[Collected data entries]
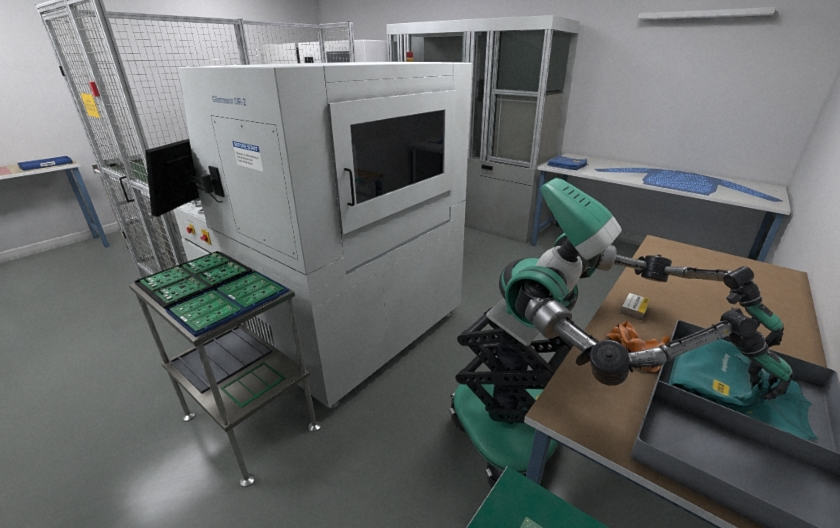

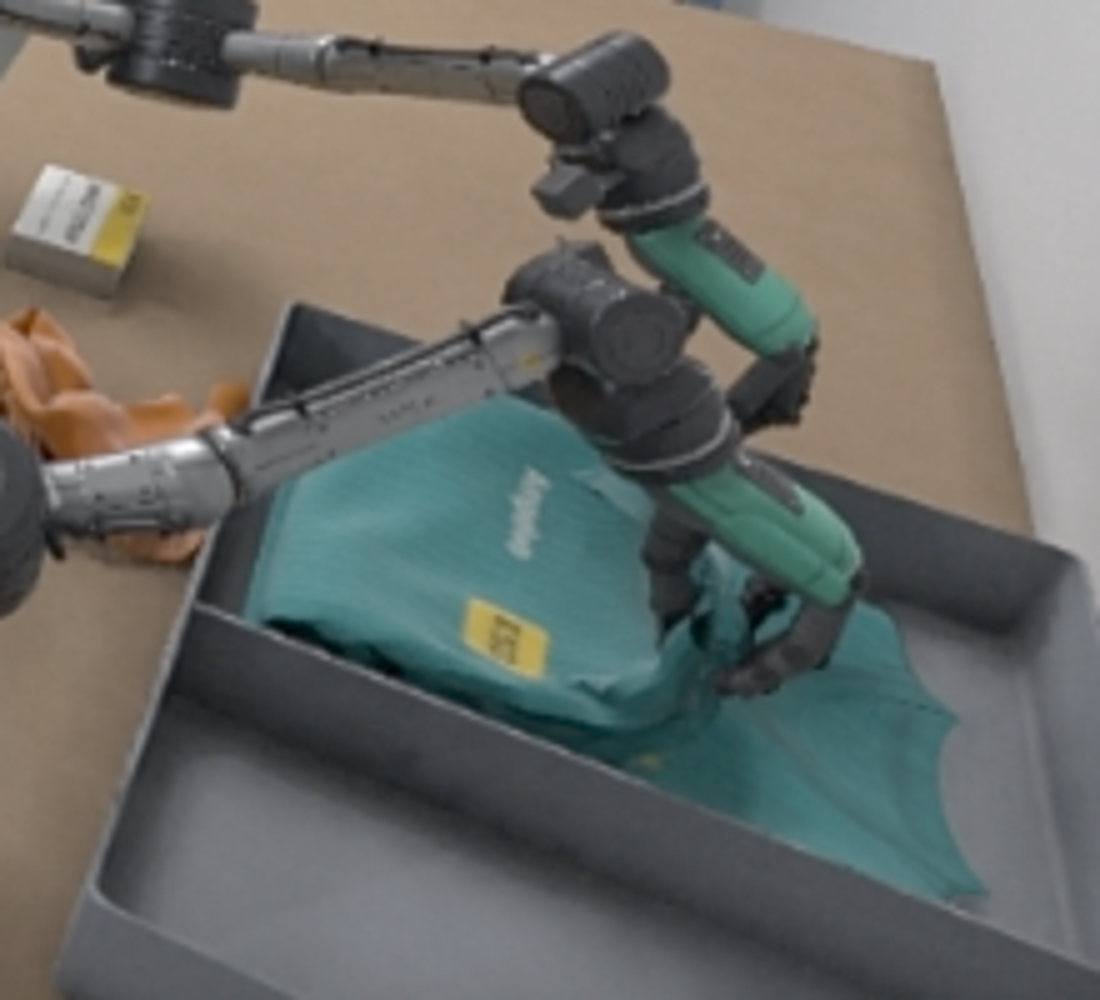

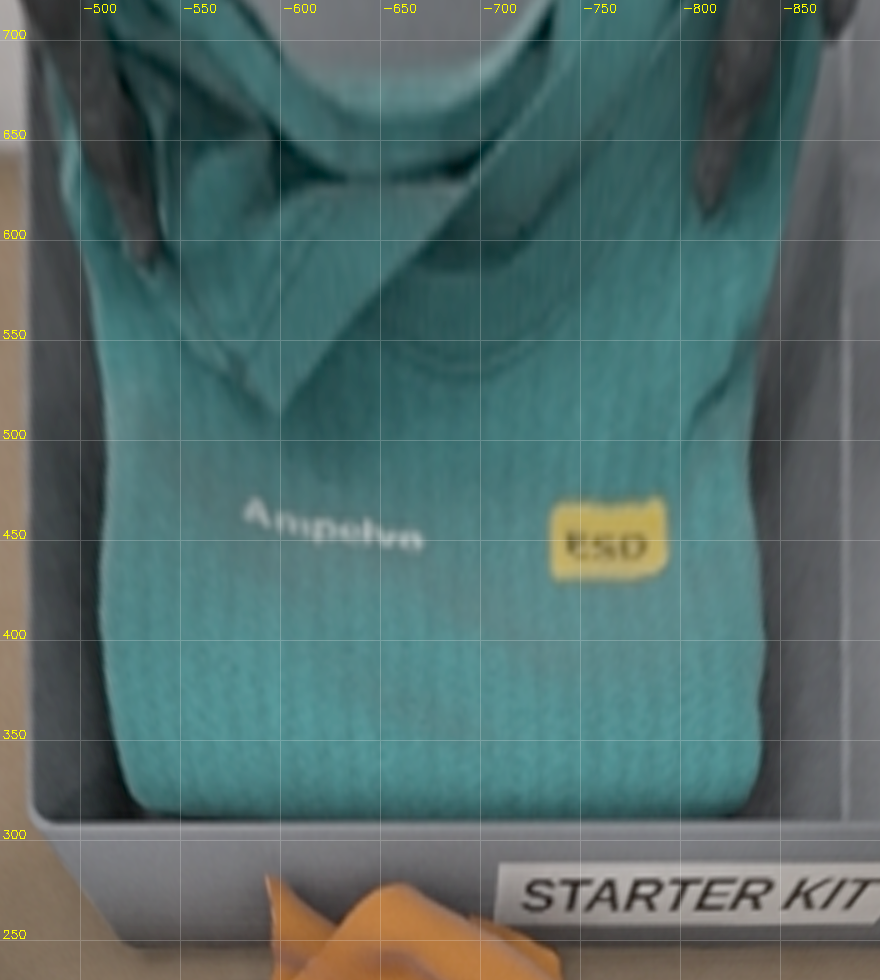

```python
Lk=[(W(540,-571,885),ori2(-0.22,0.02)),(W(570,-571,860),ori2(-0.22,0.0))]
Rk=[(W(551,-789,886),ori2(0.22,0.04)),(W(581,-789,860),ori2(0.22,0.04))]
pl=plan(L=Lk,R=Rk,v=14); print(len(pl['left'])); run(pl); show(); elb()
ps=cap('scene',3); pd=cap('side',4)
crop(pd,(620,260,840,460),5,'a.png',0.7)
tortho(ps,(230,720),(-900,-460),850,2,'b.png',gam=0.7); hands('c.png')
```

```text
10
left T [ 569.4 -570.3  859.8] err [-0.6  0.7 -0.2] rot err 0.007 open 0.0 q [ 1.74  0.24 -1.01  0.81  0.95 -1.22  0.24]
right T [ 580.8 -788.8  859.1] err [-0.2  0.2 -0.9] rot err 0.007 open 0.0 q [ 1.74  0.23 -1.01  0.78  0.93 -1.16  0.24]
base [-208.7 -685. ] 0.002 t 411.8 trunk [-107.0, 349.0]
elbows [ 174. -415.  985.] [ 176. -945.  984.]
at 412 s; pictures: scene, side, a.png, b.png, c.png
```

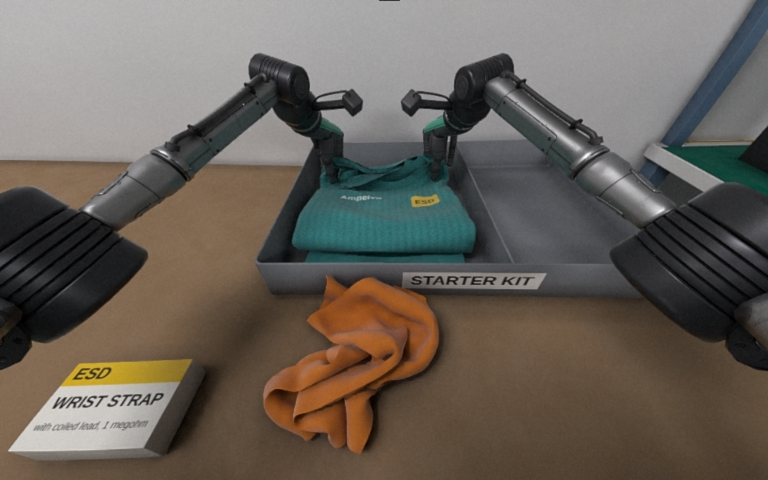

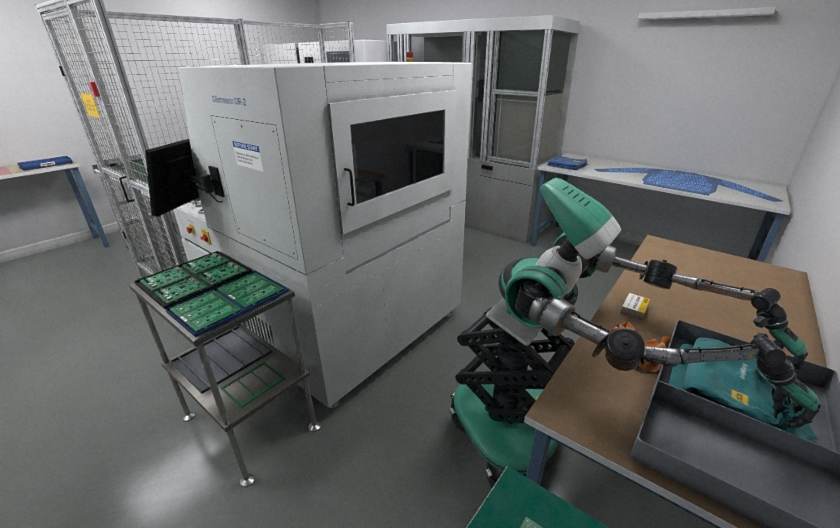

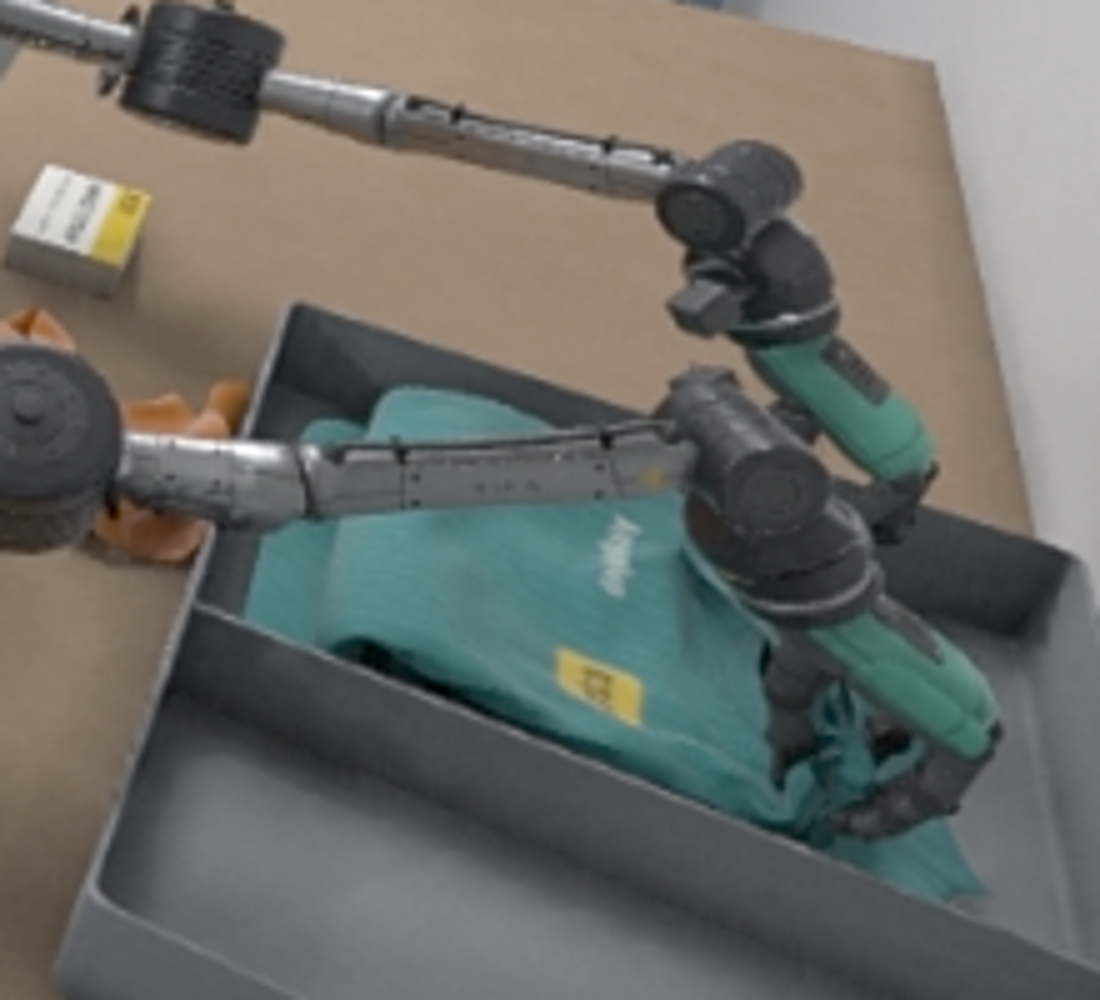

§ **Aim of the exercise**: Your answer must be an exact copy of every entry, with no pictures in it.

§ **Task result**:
```python
Lk=[(W(540,-571,885),ori2(-0.22,0.02)),(W(570,-571,860),ori2(-0.22,0.0))]
Rk=[(W(551,-789,886),ori2(0.22,0.04)),(W(581,-789,860),ori2(0.22,0.04))]
pl=plan(L=Lk,R=Rk,v=14); print(len(pl['left'])); run(pl); show(); elb()
ps=cap('scene',3); pd=cap('side',4)
crop(pd,(620,260,840,460),5,'a.png',0.7)
tortho(ps,(230,720),(-900,-460),850,2,'b.png',gam=0.7); hands('c.png')
```

```text
10
left T [ 569.4 -570.3  859.8] err [-0.6  0.7 -0.2] rot err 0.007 open 0.0 q [ 1.74  0.24 -1.01  0.81  0.95 -1.22  0.24]
right T [ 580.8 -788.8  859.1] err [-0.2  0.2 -0.9] rot err 0.007 open 0.0 q [ 1.74  0.23 -1.01  0.78  0.93 -1.16  0.24]
base [-208.7 -685. ] 0.002 t 411.8 trunk [-107.0, 349.0]
elbows [ 174. -415.  985.] [ 176. -945.  984.]
at 412 s; pictures: scene, side, a.png, b.png, c.png
```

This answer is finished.